- PS5 Digital Edition will be harder to find this holiday season than the standard PS5 with a disc drive, according to a number of sources and reports.
- Many retailers are reporting that a vast majority of the PS5 stock they expect to receive will be standard models, while less than 30% will be Digital Edition models.
- Sony says that it’s “doing [its] best to predict demand,” although it’s not especially surprising that people prefer a $399 console to a $499 console.
Last week, Sony revealed that the standard PS5 with a disc drive would cost $499 while the PS5 Digital Edition would cost at $399. The Japanese company was not quite able to match the $299 price tag of Microsoft’s Xbox Series S, but it’s worth noting that the PS5 Digital Edition is identical to the standard model, save for its inability to play any physical media. Both PS5 models have the same GPU, CPU, system memory, and solid-state drive.
With that in mind, it’s easy to see why many consumers would flock to the PS5 Digital Edition this fall, especially with digital sales having long since overtaken physical sales as the primary method of buying new games. But getting your hands on the Digital Edition of the console might be significantly more difficult than you expect.
Ars Technica got in touch with nine GameStop locations across the US last week — from Austin, Texas to Washington DC to Cleveland, Ohio to Baltimore, Maryland — and discovered that, on average, the retailers expected 24% of their stock to be $399 Digital Edition models and the remaining 76% to be standard $499 PS5 models. Each location was receiving between 15 and 30 PS5 units total, and the lowest Digital Edition ratio clocked in at just 13%.
As Ars Technica’s Kyle Orland notes, this is too small of a sample size to reach any definitive conclusions, but since the report was published last Friday, others have backed it up. Best Buy Canada apparently showed last Wednesday that of its stock of 22,000 PS5 units, only 3,000 were of the Digital Edition variety. Meanwhile, Eurogamer cites a few retail sources in the UK that say they’re expecting between 20-25% of their stock to be Digital Edition models and the rest to be standard models. All of these numbers are in line with GameStop’s.
VGC was among the first to report that PS5 Digital Edition stock might be limited, and when Japanese site AV Watch asked SIE CEO Jim Ryan for a comment, he said the following (as translated by VGC):
The ratio between the Digital Edition and the disc drive model is currently something we cannot disclose at this time. We cannot give specific information on numbers, but we can say that we plan to produce the necessary number of units to meet the demand for that model type. However, we’ve never produced two different console models at the same time before so deciding on the right number and the right ratio is very hard to know. We are doing our best to predict demand.

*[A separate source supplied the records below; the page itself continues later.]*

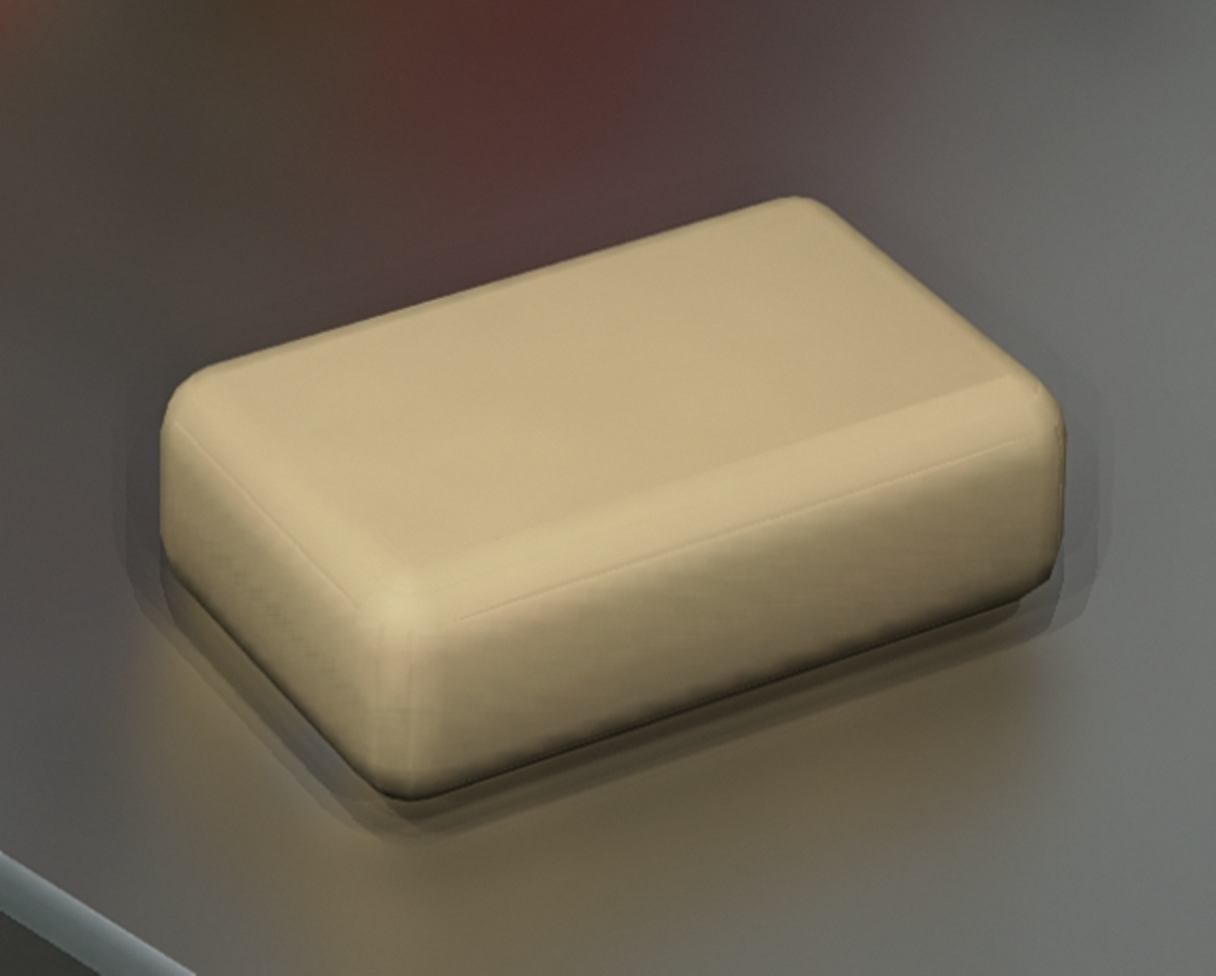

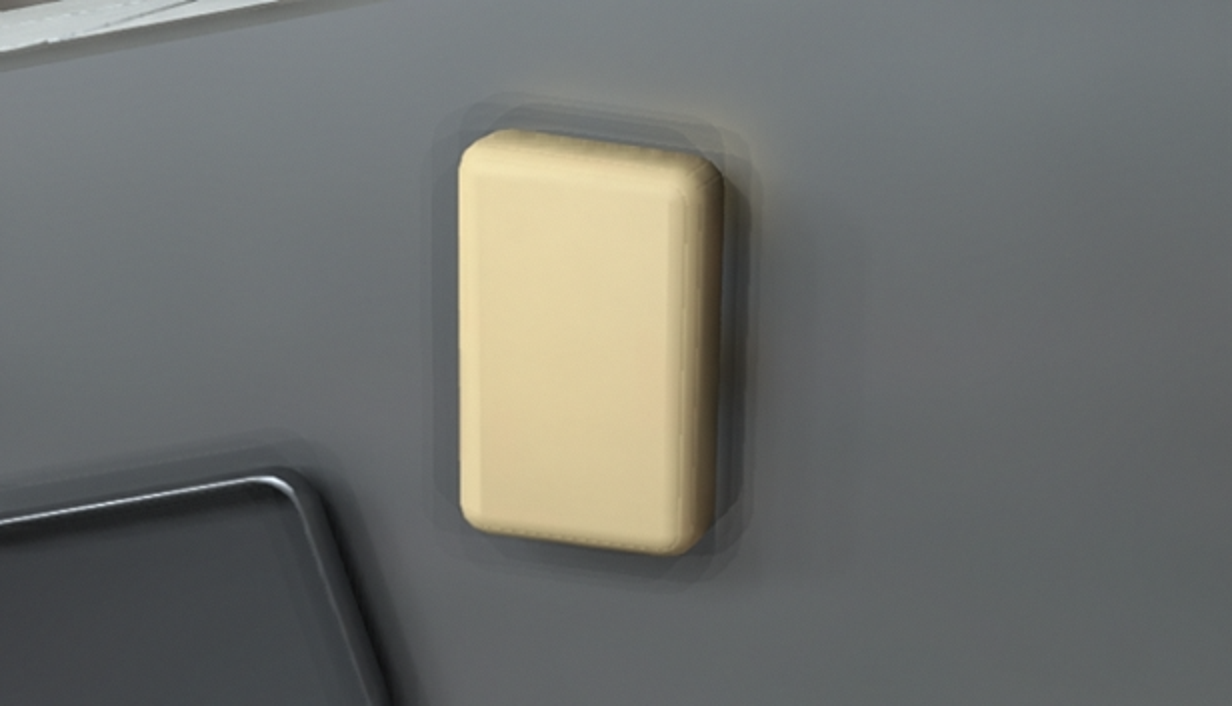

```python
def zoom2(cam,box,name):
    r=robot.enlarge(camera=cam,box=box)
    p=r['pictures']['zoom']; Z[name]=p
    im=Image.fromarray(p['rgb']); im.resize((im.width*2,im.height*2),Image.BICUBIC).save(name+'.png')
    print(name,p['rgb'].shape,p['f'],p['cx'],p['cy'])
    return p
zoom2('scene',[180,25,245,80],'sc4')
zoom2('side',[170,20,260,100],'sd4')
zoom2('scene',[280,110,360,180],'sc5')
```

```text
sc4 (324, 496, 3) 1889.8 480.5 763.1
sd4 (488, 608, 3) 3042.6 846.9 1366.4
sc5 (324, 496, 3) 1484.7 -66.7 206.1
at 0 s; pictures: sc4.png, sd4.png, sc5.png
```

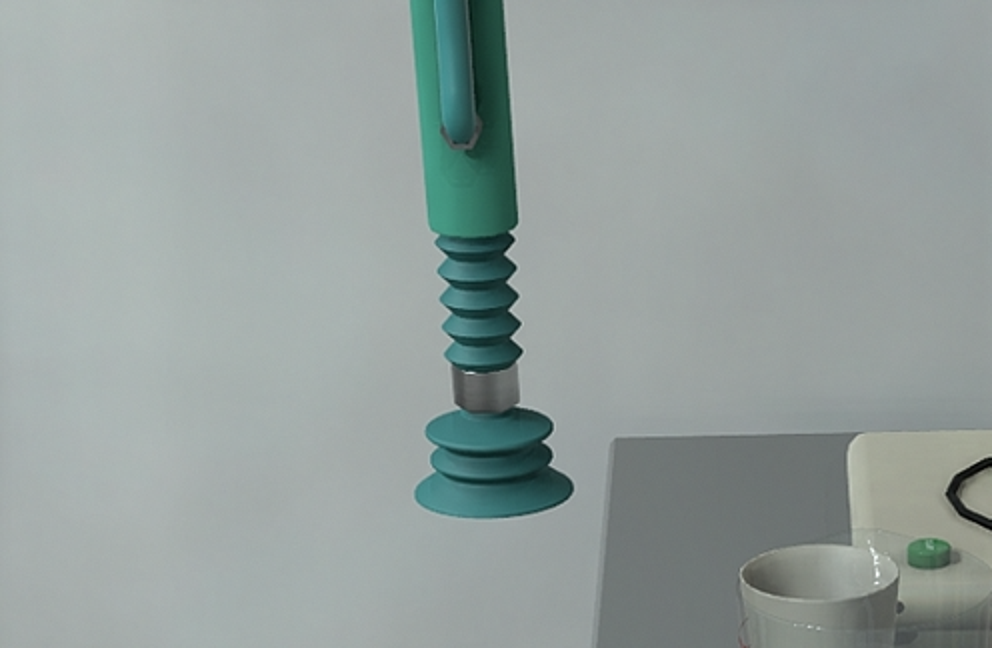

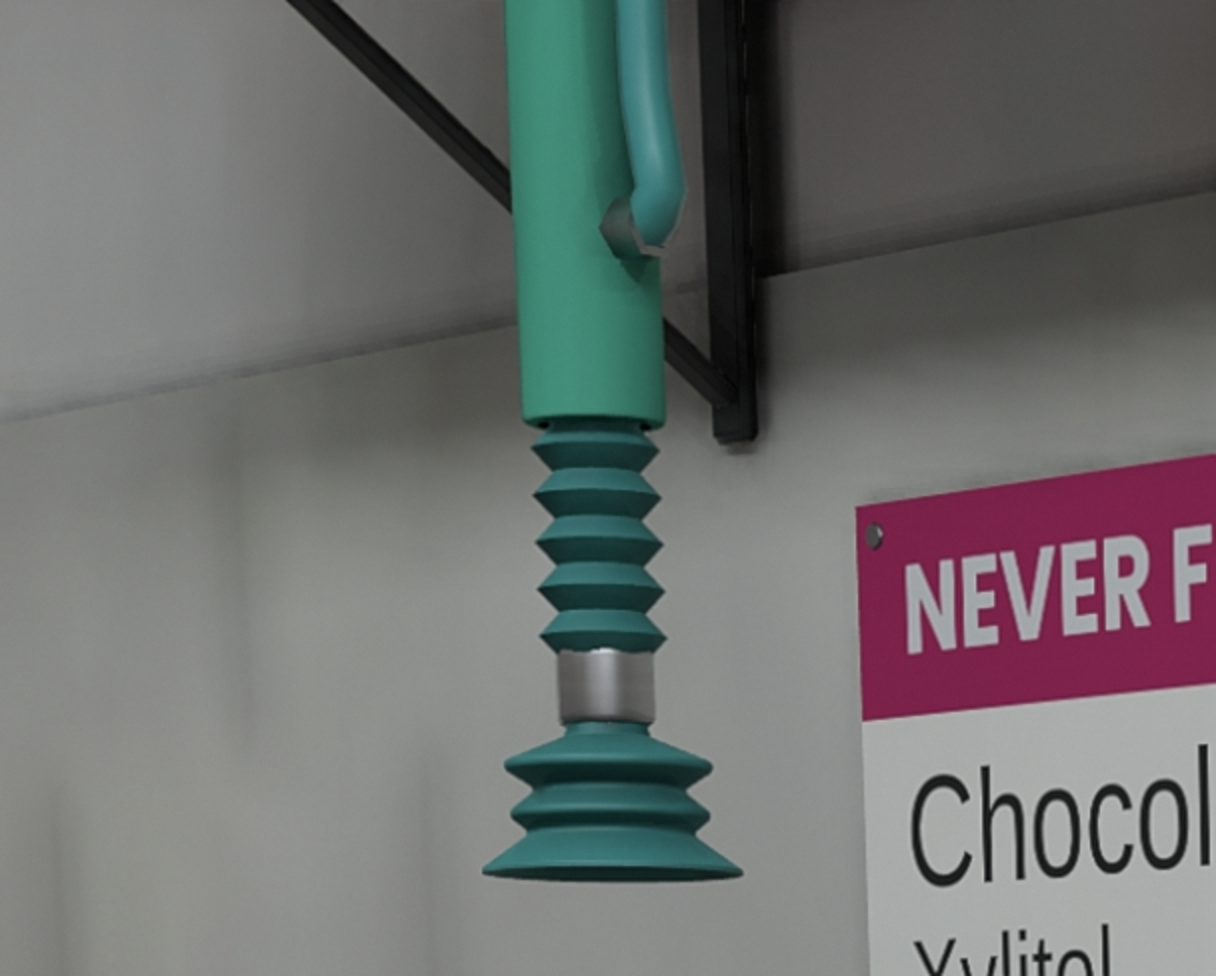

If you believe Ryan, then Sony simply wasn’t able to predict the cheaper PS5 would be in much higher demand, but there are a number of other compelling explanations for why Sony would want to ship fewer Digital Editions. For one, as Ars Technica points out, the disc drive in the standard model likely costs far, far less than $100 to produce, which means Sony’s profit margin on those consoles will be higher. Then there’s the retailers, all of which sell boxed copies of games and stand to lose future business by selling a customer a digital-only console.